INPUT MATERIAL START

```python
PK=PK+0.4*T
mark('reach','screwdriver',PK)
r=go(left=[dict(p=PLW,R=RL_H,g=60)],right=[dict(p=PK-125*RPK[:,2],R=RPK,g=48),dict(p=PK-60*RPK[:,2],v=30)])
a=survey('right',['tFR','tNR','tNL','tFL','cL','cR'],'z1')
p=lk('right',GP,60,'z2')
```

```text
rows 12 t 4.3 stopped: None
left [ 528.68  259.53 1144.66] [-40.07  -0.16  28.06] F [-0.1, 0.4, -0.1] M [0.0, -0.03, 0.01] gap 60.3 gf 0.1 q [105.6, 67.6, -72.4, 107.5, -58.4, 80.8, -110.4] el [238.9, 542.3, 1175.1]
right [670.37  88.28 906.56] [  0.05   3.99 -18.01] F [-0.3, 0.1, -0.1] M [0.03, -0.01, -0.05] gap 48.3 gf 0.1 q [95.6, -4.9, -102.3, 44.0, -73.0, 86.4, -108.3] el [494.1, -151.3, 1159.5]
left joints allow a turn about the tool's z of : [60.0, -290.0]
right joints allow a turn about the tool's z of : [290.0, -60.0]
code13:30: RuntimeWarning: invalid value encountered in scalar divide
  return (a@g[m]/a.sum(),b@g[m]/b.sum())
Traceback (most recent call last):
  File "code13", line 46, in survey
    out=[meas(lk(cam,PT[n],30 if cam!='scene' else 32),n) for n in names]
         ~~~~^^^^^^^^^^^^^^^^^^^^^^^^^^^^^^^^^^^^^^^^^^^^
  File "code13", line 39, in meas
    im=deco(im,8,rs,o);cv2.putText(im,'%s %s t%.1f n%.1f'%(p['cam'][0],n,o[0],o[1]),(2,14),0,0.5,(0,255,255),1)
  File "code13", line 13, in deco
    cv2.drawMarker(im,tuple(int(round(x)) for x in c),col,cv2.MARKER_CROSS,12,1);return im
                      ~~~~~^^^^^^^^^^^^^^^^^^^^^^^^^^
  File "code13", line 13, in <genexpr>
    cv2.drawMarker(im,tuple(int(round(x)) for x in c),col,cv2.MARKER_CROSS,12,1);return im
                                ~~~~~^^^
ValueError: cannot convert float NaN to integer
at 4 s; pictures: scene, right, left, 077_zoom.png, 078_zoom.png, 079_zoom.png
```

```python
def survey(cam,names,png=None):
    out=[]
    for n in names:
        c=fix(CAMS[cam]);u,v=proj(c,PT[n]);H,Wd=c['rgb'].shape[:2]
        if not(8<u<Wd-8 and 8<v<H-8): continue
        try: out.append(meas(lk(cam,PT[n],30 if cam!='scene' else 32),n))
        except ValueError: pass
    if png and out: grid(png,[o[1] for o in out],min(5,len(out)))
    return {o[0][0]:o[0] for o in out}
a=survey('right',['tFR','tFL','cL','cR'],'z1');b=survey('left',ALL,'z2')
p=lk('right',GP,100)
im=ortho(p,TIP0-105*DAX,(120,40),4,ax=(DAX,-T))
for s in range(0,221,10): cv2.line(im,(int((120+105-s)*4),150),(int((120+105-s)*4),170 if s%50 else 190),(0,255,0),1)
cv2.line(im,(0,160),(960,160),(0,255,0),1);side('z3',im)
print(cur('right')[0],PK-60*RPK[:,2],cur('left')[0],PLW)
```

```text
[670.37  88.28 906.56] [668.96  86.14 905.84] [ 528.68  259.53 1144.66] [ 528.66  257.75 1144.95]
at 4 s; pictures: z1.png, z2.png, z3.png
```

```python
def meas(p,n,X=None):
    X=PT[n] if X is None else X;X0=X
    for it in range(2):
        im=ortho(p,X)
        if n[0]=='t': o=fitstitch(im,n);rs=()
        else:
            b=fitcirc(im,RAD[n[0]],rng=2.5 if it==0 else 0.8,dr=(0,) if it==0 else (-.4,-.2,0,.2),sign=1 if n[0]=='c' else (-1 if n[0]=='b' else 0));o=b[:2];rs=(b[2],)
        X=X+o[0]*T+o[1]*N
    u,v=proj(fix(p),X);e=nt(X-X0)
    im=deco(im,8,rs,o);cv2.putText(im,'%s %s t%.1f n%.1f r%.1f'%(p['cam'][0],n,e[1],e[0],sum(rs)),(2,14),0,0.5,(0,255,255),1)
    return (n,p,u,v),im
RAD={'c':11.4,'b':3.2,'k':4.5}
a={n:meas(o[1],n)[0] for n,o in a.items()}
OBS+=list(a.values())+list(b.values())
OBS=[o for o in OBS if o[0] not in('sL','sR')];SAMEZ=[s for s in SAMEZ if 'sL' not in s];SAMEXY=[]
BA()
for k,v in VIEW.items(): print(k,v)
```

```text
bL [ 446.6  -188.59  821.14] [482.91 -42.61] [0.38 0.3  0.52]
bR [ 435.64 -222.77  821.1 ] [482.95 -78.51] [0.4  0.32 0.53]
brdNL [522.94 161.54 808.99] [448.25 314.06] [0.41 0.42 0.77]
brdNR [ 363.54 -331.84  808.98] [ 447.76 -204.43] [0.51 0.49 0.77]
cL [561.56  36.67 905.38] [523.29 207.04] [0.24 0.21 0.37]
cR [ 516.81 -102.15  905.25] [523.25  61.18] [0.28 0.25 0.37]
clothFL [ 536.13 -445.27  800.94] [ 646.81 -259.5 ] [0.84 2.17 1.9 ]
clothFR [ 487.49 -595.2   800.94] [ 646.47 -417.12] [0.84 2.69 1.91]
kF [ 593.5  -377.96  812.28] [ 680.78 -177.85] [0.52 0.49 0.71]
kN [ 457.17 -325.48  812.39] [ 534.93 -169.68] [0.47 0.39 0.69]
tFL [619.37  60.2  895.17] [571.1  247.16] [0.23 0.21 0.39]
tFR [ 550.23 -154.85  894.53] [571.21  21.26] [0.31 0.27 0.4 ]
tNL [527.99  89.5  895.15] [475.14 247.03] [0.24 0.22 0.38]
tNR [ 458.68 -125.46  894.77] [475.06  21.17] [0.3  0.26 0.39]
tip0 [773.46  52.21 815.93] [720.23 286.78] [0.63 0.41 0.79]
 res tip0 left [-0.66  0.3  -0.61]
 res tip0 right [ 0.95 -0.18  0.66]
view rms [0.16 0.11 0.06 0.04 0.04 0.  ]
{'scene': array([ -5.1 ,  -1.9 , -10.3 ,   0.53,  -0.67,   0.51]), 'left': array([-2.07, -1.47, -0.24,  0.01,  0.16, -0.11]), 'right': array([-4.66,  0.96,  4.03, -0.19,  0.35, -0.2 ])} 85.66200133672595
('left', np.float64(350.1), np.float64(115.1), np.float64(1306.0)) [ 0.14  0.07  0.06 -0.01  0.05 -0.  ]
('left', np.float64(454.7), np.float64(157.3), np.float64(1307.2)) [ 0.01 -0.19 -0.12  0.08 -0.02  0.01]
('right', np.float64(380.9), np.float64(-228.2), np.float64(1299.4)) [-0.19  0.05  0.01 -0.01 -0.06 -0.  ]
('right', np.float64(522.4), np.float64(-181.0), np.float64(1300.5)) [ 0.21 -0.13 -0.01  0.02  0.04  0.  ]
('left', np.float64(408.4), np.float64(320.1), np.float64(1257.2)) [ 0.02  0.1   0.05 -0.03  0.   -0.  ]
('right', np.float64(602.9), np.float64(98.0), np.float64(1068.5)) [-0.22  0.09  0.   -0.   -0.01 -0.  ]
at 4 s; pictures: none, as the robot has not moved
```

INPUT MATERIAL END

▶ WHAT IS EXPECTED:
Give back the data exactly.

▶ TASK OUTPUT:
```python
PK=PK+0.4*T
mark('reach','screwdriver',PK)
r=go(left=[dict(p=PLW,R=RL_H,g=60)],right=[dict(p=PK-125*RPK[:,2],R=RPK,g=48),dict(p=PK-60*RPK[:,2],v=30)])
a=survey('right',['tFR','tNR','tNL','tFL','cL','cR'],'z1')
p=lk('right',GP,60,'z2')
```

```text
rows 12 t 4.3 stopped: None
left [ 528.68  259.53 1144.66] [-40.07  -0.16  28.06] F [-0.1, 0.4, -0.1] M [0.0, -0.03, 0.01] gap 60.3 gf 0.1 q [105.6, 67.6, -72.4, 107.5, -58.4, 80.8, -110.4] el [238.9, 542.3, 1175.1]
right [670.37  88.28 906.56] [  0.05   3.99 -18.01] F [-0.3, 0.1, -0.1] M [0.03, -0.01, -0.05] gap 48.3 gf 0.1 q [95.6, -4.9, -102.3, 44.0, -73.0, 86.4, -108.3] el [494.1, -151.3, 1159.5]
left joints allow a turn about the tool's z of : [60.0, -290.0]
right joints allow a turn about the tool's z of : [290.0, -60.0]
code13:30: RuntimeWarning: invalid value encountered in scalar divide
  return (a@g[m]/a.sum(),b@g[m]/b.sum())
Traceback (most recent call last):
  File "code13", line 46, in survey
    out=[meas(lk(cam,PT[n],30 if cam!='scene' else 32),n) for n in names]
         ~~~~^^^^^^^^^^^^^^^^^^^^^^^^^^^^^^^^^^^^^^^^^^^^
  File "code13", line 39, in meas
    im=deco(im,8,rs,o);cv2.putText(im,'%s %s t%.1f n%.1f'%(p['cam'][0],n,o[0],o[1]),(2,14),0,0.5,(0,255,255),1)
  File "code13", line 13, in deco
    cv2.drawMarker(im,tuple(int(round(x)) for x in c),col,cv2.MARKER_CROSS,12,1);return im
                      ~~~~~^^^^^^^^^^^^^^^^^^^^^^^^^^
  File "code13", line 13, in <genexpr>
    cv2.drawMarker(im,tuple(int(round(x)) for x in c),col,cv2.MARKER_CROSS,12,1);return im
                                ~~~~~^^^
ValueError: cannot convert float NaN to integer
at 4 s; pictures: scene, right, left, 077_zoom.png, 078_zoom.png, 079_zoom.png
```

```python
def survey(cam,names,png=None):
    out=[]
    for n in names:
        c=fix(CAMS[cam]);u,v=proj(c,PT[n]);H,Wd=c['rgb'].shape[:2]
        if not(8<u<Wd-8 and 8<v<H-8): continue
        try: out.append(meas(lk(cam,PT[n],30 if cam!='scene' else 32),n))
        except ValueError: pass
    if png and out: grid(png,[o[1] for o in out],min(5,len(out)))
    return {o[0][0]:o[0] for o in out}
a=survey('right',['tFR','tFL','cL','cR'],'z1');b=survey('left',ALL,'z2')
p=lk('right',GP,100)
im=ortho(p,TIP0-105*DAX,(120,40),4,ax=(DAX,-T))
for s in range(0,221,10): cv2.line(im,(int((120+105-s)*4),150),(int((120+105-s)*4),170 if s%50 else 190),(0,255,0),1)
cv2.line(im,(0,160),(960,160),(0,255,0),1);side('z3',im)
print(cur('right')[0],PK-60*RPK[:,2],cur('left')[0],PLW)
```

```text
[670.37  88.28 906.56] [668.96  86.14 905.84] [ 528.68  259.53 1144.66] [ 528.66  257.75 1144.95]
at 4 s; pictures: z1.png, z2.png, z3.png
```

```python
def meas(p,n,X=None):
    X=PT[n] if X is None else X;X0=X
    for it in range(2):
        im=ortho(p,X)
        if n[0]=='t': o=fitstitch(im,n);rs=()
        else:
            b=fitcirc(im,RAD[n[0]],rng=2.5 if it==0 else 0.8,dr=(0,) if it==0 else (-.4,-.2,0,.2),sign=1 if n[0]=='c' else (-1 if n[0]=='b' else 0));o=b[:2];rs=(b[2],)
        X=X+o[0]*T+o[1]*N
    u,v=proj(fix(p),X);e=nt(X-X0)
    im=deco(im,8,rs,o);cv2.putText(im,'%s %s t%.1f n%.1f r%.1f'%(p['cam'][0],n,e[1],e[0],sum(rs)),(2,14),0,0.5,(0,255,255),1)
    return (n,p,u,v),im
RAD={'c':11.4,'b':3.2,'k':4.5}
a={n:meas(o[1],n)[0] for n,o in a.items()}
OBS+=list(a.values())+list(b.values())
OBS=[o for o in OBS if o[0] not in('sL','sR')];SAMEZ=[s for s in SAMEZ if 'sL' not in s];SAMEXY=[]
BA()
for k,v in VIEW.items(): print(k,v)
```

```text
bL [ 446.6  -188.59  821.14] [482.91 -42.61] [0.38 0.3  0.52]
bR [ 435.64 -222.77  821.1 ] [482.95 -78.51] [0.4  0.32 0.53]
brdNL [522.94 161.54 808.99] [448.25 314.06] [0.41 0.42 0.77]
brdNR [ 363.54 -331.84  808.98] [ 447.76 -204.43] [0.51 0.49 0.77]
cL [561.56  36.67 905.38] [523.29 207.04] [0.24 0.21 0.37]
cR [ 516.81 -102.15  905.25] [523.25  61.18] [0.28 0.25 0.37]
clothFL [ 536.13 -445.27  800.94] [ 646.81 -259.5 ] [0.84 2.17 1.9 ]
clothFR [ 487.49 -595.2   800.94] [ 646.47 -417.12] [0.84 2.69 1.91]
kF [ 593.5  -377.96  812.28] [ 680.78 -177.85] [0.52 0.49 0.71]
kN [ 457.17 -325.48  812.39] [ 534.93 -169.68] [0.47 0.39 0.69]
tFL [619.37  60.2  895.17] [571.1  247.16] [0.23 0.21 0.39]
tFR [ 550.23 -154.85  894.53] [571.21  21.26] [0.31 0.27 0.4 ]
tNL [527.99  89.5  895.15] [475.14 247.03] [0.24 0.22 0.38]
tNR [ 458.68 -125.46  894.77] [475.06  21.17] [0.3  0.26 0.39]
tip0 [773.46  52.21 815.93] [720.23 286.78] [0.63 0.41 0.79]
 res tip0 left [-0.66  0.3  -0.61]
 res tip0 right [ 0.95 -0.18  0.66]
view rms [0.16 0.11 0.06 0.04 0.04 0.  ]
{'scene': array([ -5.1 ,  -1.9 , -10.3 ,   0.53,  -0.67,   0.51]), 'left': array([-2.07, -1.47, -0.24,  0.01,  0.16, -0.11]), 'right': array([-4.66,  0.96,  4.03, -0.19,  0.35, -0.2 ])} 85.66200133672595
('left', np.float64(350.1), np.float64(115.1), np.float64(1306.0)) [ 0.14  0.07  0.06 -0.01  0.05 -0.  ]
('left', np.float64(454.7), np.float64(157.3), np.float64(1307.2)) [ 0.01 -0.19 -0.12  0.08 -0.02  0.01]
('right', np.float64(380.9), np.float64(-228.2), np.float64(1299.4)) [-0.19  0.05  0.01 -0.01 -0.06 -0.  ]
('right', np.float64(522.4), np.float64(-181.0), np.float64(1300.5)) [ 0.21 -0.13 -0.01  0.02  0.04  0.  ]
('left', np.float64(408.4), np.float64(320.1), np.float64(1257.2)) [ 0.02  0.1   0.05 -0.03  0.   -0.  ]
('right', np.float64(602.9), np.float64(98.0), np.float64(1068.5)) [-0.22  0.09  0.   -0.   -0.01 -0.  ]
at 4 s; pictures: none, as the robot has not moved
```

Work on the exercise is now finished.